Bringing together a Commission and Members’ Support Service
3.11 The current Corporate Unit has a wide range of tasks and functions and does a first class job, but some aspects of its work might be best accommodated in other parts of the organisation. More focus is needed on supporting the Commission and senior management in wider and positive engagement with Members. This is particularly important at times when the Commission needs to take unpopular decisions, which Assembly staff will implement. To give high level focus to key areas, a refocused service will be led by Craig Stephenson, reporting to the Chief Executive, as follows:
Assembly Commission Secretariat - support for the Assembly Commission, Presiding Officer and Deputy Presiding Officer, Chief Executive and Directors;
support for the Remuneration Board;
liaison with or support for the new Commissioner for Standards;
Members’ Business Support and lead on the enhanced service model for Assembly Members; and
co-ordination of support for development of Members and their staff.
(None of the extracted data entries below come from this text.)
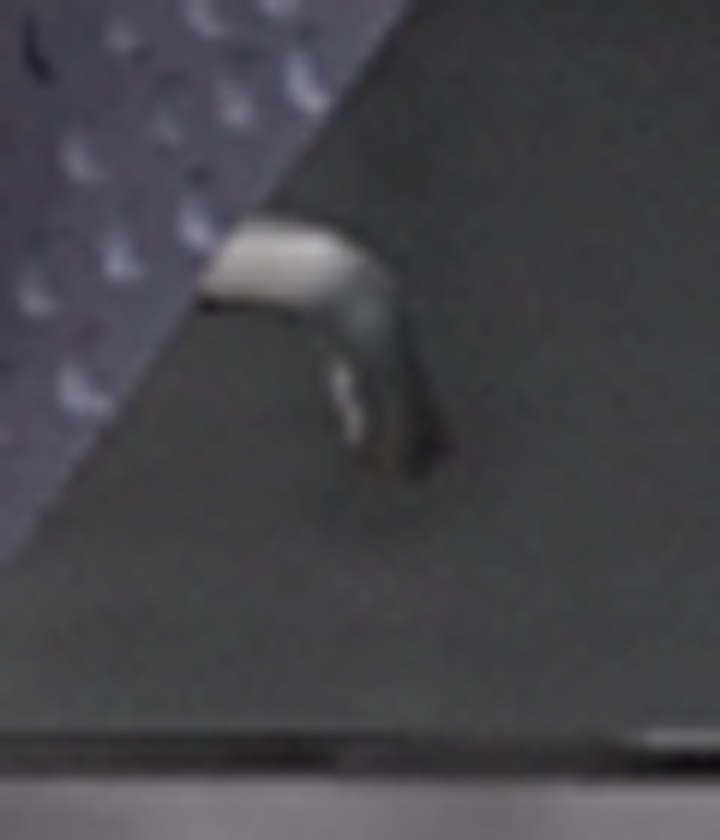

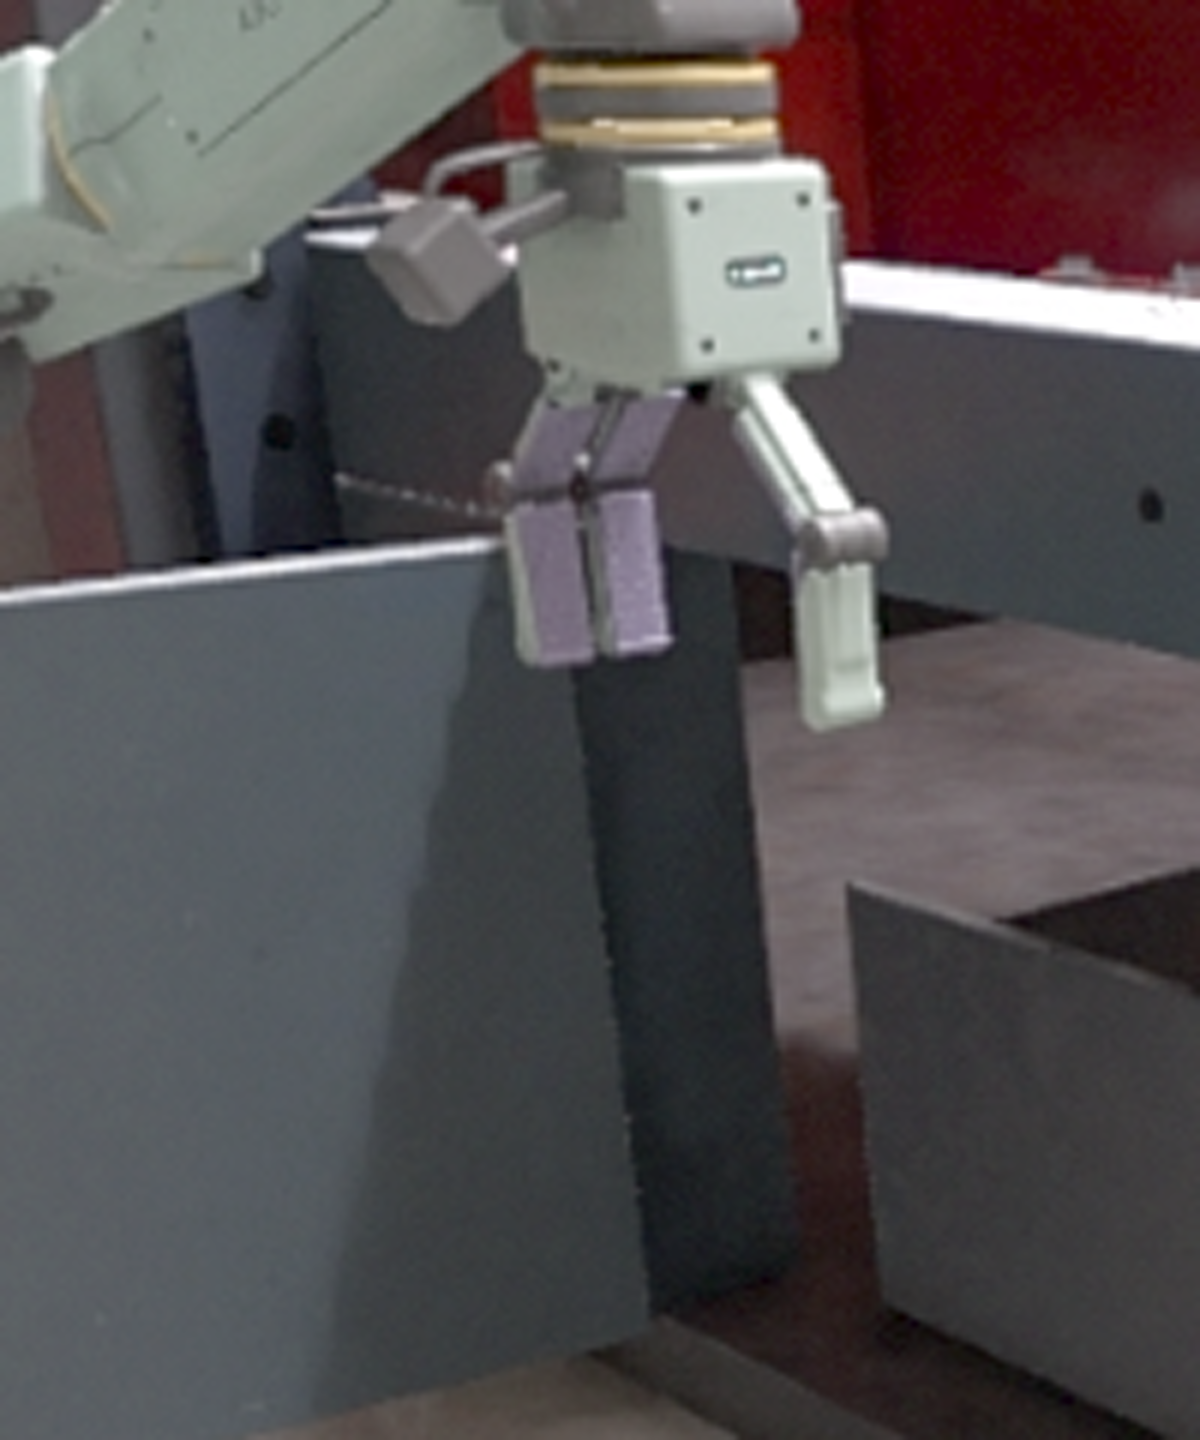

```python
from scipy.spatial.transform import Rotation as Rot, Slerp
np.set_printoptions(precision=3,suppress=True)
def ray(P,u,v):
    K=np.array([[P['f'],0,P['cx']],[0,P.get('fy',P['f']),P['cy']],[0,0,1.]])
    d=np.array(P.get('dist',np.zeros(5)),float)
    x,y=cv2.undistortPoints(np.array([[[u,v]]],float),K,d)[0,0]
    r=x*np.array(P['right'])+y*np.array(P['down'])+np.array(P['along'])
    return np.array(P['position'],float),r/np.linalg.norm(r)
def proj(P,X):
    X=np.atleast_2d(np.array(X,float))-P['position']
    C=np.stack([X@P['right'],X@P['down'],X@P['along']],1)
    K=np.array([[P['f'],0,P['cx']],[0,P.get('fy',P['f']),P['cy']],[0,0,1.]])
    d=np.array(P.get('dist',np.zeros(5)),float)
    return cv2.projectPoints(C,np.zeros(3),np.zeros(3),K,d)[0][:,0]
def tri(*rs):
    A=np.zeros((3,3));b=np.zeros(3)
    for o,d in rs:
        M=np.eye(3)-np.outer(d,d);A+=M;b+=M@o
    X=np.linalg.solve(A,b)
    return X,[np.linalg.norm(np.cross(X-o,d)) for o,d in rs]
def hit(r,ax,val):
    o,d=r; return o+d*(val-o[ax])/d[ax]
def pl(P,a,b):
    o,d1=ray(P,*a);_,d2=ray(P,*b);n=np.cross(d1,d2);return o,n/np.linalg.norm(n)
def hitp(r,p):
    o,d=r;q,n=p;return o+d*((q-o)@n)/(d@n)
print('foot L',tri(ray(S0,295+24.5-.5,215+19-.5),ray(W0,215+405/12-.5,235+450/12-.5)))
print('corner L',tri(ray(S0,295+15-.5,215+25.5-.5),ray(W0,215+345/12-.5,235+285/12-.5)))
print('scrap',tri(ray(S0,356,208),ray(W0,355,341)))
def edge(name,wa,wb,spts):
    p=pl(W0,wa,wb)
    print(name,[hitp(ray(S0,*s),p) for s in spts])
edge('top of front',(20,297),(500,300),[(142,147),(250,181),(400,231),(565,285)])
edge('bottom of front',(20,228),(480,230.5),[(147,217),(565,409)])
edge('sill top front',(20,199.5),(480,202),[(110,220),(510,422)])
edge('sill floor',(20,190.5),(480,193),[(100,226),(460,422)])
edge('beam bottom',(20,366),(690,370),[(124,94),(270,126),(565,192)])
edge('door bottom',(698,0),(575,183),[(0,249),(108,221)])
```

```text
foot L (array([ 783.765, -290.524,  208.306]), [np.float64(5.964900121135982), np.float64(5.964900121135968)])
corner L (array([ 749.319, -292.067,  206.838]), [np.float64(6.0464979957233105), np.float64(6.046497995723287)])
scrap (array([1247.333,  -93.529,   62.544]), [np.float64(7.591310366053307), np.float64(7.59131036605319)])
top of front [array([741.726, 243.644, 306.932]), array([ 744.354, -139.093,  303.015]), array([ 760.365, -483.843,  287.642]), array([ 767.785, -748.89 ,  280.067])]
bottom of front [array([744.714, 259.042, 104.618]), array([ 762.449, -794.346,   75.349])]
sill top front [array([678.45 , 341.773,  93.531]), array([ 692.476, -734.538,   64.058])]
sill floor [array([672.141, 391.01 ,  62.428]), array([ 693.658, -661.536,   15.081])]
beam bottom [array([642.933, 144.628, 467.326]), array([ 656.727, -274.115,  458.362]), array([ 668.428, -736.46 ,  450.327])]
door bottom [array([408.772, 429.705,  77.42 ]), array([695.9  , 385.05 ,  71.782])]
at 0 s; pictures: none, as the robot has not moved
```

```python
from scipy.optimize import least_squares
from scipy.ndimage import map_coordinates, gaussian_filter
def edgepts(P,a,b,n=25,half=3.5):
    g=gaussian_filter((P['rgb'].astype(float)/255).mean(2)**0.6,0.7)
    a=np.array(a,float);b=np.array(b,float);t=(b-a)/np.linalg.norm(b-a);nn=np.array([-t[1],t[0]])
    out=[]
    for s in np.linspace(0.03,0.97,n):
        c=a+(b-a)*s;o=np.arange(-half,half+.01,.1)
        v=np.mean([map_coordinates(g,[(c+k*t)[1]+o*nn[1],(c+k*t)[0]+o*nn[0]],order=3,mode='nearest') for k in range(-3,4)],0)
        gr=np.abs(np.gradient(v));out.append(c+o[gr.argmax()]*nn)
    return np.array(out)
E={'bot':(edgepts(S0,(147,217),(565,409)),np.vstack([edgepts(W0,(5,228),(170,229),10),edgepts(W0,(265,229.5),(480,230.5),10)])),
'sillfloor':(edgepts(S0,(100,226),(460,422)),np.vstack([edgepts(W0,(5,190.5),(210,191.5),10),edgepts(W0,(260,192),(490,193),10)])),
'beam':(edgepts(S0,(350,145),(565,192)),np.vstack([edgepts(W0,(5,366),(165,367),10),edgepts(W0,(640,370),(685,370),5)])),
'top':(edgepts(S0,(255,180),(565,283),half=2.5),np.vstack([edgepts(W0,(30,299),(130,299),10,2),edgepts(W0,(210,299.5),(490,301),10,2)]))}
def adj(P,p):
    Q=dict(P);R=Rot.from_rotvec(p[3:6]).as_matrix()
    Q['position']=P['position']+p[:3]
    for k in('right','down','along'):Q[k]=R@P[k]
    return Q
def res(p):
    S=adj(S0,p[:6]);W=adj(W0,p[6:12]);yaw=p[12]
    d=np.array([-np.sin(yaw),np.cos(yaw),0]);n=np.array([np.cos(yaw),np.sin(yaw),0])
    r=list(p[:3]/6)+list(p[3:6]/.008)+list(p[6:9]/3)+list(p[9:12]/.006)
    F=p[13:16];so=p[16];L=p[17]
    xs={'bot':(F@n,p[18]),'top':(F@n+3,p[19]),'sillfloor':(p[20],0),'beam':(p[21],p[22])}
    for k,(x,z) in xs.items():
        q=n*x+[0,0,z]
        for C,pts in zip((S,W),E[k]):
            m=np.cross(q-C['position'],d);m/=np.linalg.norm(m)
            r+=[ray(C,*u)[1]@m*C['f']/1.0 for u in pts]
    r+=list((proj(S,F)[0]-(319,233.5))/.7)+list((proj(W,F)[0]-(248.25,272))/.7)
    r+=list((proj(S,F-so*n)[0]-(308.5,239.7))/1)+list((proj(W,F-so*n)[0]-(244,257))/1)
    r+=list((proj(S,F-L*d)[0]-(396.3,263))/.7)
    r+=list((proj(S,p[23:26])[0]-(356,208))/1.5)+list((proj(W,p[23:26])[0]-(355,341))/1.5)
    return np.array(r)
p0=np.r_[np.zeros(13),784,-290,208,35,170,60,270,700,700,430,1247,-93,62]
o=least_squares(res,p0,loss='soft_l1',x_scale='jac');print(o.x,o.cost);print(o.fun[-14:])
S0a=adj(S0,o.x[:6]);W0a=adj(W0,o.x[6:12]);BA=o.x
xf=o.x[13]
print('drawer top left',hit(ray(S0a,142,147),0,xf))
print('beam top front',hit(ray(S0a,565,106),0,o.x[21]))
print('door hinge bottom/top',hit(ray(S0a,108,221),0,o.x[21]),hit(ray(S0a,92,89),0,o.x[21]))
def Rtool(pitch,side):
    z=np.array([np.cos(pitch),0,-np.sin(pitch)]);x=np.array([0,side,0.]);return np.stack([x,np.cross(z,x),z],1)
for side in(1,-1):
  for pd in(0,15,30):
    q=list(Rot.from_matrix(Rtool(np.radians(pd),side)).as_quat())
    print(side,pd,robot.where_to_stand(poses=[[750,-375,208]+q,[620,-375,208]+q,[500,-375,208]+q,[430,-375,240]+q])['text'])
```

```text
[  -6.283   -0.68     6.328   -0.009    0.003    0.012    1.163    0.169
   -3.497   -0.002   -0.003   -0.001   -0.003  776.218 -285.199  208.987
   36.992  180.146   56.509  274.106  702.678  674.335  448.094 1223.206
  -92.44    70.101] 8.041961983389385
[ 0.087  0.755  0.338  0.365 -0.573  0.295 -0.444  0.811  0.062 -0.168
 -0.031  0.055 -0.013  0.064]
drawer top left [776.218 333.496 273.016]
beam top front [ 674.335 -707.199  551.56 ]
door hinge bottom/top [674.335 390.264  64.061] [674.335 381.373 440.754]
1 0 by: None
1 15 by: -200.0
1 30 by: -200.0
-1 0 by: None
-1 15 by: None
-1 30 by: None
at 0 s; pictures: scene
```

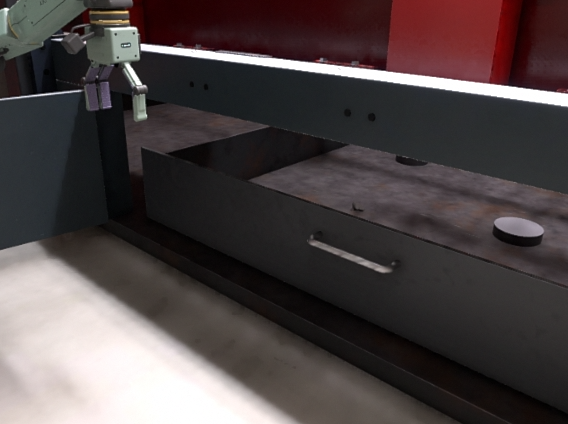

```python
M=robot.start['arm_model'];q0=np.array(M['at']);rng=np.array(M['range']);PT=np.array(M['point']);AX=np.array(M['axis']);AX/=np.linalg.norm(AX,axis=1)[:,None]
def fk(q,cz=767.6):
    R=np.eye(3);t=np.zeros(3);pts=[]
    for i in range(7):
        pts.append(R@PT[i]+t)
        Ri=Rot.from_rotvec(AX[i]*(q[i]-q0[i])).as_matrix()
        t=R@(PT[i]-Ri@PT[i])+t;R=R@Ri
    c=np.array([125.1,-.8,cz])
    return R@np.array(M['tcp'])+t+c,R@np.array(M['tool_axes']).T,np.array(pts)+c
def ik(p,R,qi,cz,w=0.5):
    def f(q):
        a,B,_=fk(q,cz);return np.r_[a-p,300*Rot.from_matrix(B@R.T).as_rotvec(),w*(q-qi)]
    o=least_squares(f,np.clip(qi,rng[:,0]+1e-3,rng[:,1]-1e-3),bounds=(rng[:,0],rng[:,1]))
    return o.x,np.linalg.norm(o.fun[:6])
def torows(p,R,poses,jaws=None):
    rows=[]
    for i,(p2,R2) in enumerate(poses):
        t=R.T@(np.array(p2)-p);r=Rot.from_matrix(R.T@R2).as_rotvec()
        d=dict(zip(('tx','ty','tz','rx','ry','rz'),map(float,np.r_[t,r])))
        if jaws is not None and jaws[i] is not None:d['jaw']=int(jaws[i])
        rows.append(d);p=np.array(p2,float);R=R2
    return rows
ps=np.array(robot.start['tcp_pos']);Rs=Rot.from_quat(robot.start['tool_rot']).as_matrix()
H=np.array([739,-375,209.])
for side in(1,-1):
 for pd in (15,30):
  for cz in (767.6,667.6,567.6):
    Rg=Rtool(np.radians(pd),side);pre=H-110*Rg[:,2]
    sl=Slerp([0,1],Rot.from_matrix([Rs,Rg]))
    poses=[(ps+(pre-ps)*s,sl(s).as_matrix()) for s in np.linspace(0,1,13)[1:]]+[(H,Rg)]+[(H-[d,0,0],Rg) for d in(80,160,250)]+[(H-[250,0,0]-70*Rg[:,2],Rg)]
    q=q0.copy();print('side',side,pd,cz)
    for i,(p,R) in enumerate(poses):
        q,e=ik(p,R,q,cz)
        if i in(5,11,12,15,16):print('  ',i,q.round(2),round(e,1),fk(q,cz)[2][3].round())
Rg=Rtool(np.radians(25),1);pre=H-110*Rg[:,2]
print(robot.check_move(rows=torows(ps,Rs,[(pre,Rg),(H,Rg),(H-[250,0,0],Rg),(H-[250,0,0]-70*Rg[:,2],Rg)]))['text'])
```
3.12 This service will include some of the staff of the existing Corporate Unit, but some Corporate Unit functions and people will transfer to other parts of the Assembly as explained below.
Putting Communications at the heart of the organisation
3.13 Non Gwilym, as Head of Communications, will report to the Chief Executive and lead the following core communications services:
internal and external communications;
direct support for Presiding Officers in their externally facing roles;
media and publications (with aspects of support for broadcasting, to be discussed);
public relations, outreach and international support;
marketing and events (policy and design aspects not covered by Front of House team – see below);
Welsh language and bilingual services; and
Freedom of Information.
A new “Front of House” Service
3.14 The Assembly estate is our window on the world and with the opening of the Pierhead, the demand for contact with, access to and use of our landmark buildings has increased. Combined with the need to change working arrangements and reductions in staff numbers as a result of the severance scheme, we propose to bring together a new team of existing staff with relevant functions, reporting to Connie Robertson (in addition to her existing responsibilities) within the Operations Directorate. This team will include:
Bringing together the co-ordination of strategy, performance, governance and resources
3.15 In a transparent and high profile organisation like the Assembly, our planning, performance and standards of governance are, rightly, under particular scrutiny. We have an excellent record, but there are some areas where we could strengthen the support given to some key aspects. These plans will bring together the people carrying out these functions under Steve O’Donoghue (in addition to his existing responsibilities), within the Operations Directorate. The functions transferring will include:
Change Programme office and support;
development of the Commission’s strategic goals and monitoring performance against our objectives;
policy development and service delivery in key areas including equality;
procurement and contract management advice and performance monitoring, to meet the challenges of making savings in major external spending during a key procurement period; and
internal audit (with a direct line of accountability and advice to the Chief Executive as Accounting Officer but line management by the Head of Assembly Resources)
4.0 Next Steps
4.1 We are talking to staff who are directly involved in the changes and TUS first. Detailed planning about posts, the formation and location of new teams, budgets and appointments to new or changed roles will then take place, taking into account the input of those involved.
4.2 Our aim is to begin making the changes from 1 December, but that the changes should be phased between 1 December and the end of March 2011. Exact timing will be agreed between Heads of Service and to suit the teams involved.